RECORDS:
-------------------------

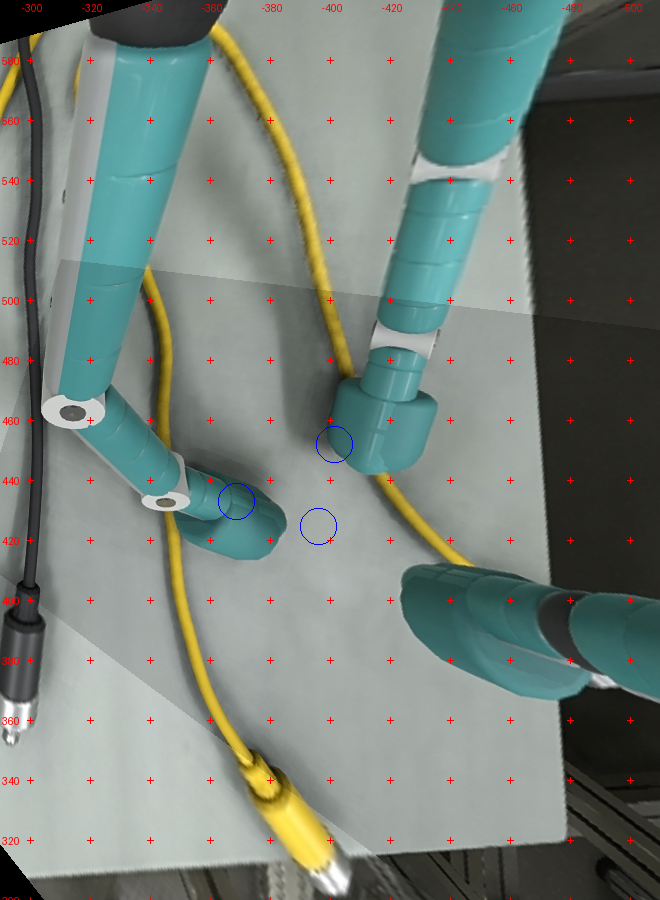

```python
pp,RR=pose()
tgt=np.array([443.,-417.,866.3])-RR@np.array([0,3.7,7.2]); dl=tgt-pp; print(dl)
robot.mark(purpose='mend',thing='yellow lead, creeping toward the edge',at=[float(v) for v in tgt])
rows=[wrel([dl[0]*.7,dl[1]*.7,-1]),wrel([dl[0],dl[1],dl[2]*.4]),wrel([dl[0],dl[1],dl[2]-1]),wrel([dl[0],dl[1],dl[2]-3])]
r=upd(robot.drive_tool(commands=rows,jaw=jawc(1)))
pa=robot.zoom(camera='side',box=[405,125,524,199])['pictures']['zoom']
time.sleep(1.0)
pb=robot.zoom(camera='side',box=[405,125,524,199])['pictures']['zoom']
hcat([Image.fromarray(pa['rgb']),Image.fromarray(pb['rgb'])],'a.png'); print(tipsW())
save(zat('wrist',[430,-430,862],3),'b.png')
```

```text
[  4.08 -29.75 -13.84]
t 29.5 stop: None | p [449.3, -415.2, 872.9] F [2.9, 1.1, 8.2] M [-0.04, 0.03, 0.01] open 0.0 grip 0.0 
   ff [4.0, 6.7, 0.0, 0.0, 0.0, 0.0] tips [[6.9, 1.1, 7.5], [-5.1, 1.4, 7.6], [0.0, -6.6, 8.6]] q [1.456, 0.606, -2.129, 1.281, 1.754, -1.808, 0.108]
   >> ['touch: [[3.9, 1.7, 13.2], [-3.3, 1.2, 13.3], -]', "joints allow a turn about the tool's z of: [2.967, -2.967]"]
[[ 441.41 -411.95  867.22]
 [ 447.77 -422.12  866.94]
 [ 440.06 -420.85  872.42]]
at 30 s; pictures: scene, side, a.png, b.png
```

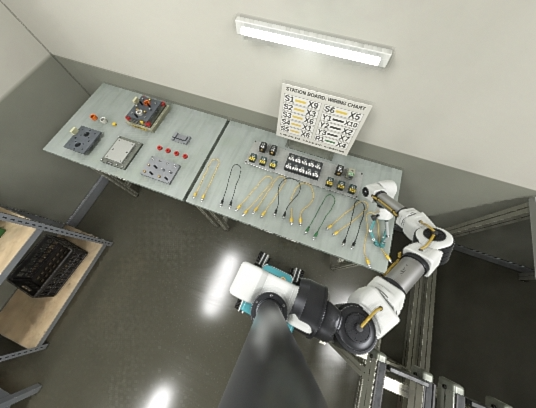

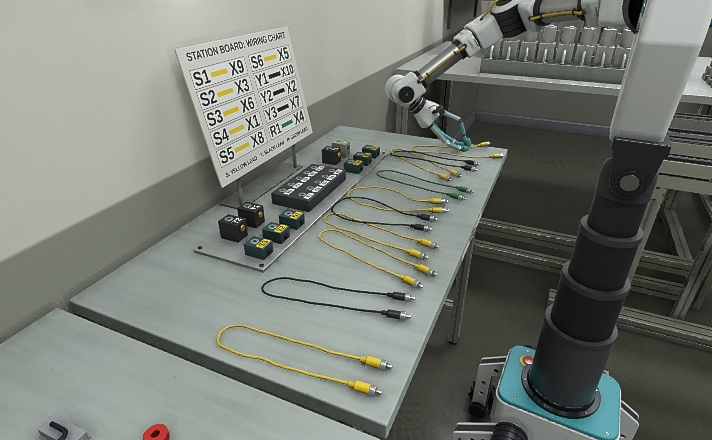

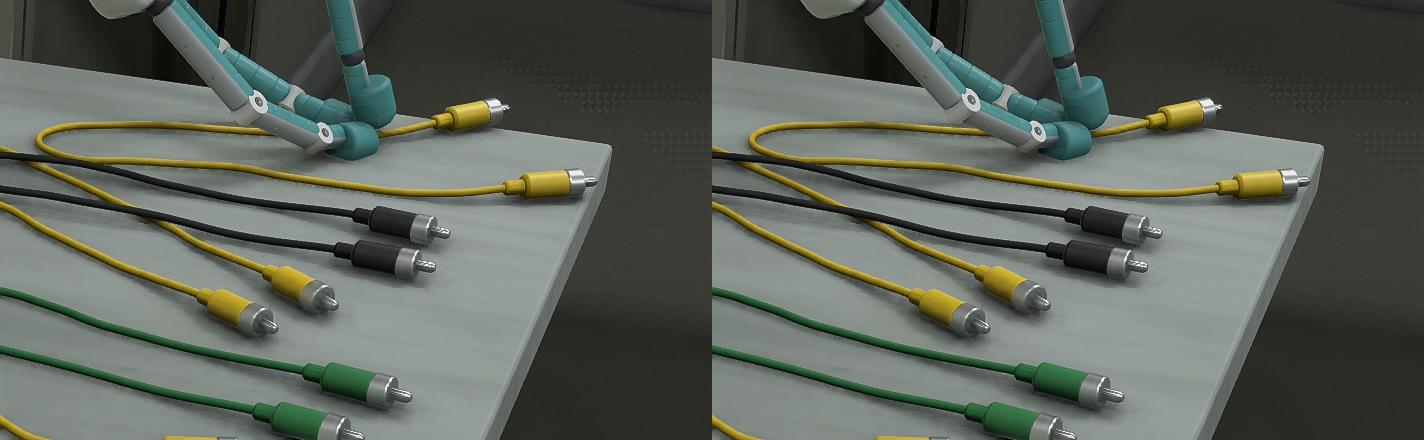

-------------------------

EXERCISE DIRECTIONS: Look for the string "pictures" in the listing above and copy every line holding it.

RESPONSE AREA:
pa=robot.zoom(camera='side',box=[405,125,524,199])['pictures']['zoom']
pb=robot.zoom(camera='side',box=[405,125,524,199])['pictures']['zoom']
at 30 s; pictures: scene, side, a.png, b.png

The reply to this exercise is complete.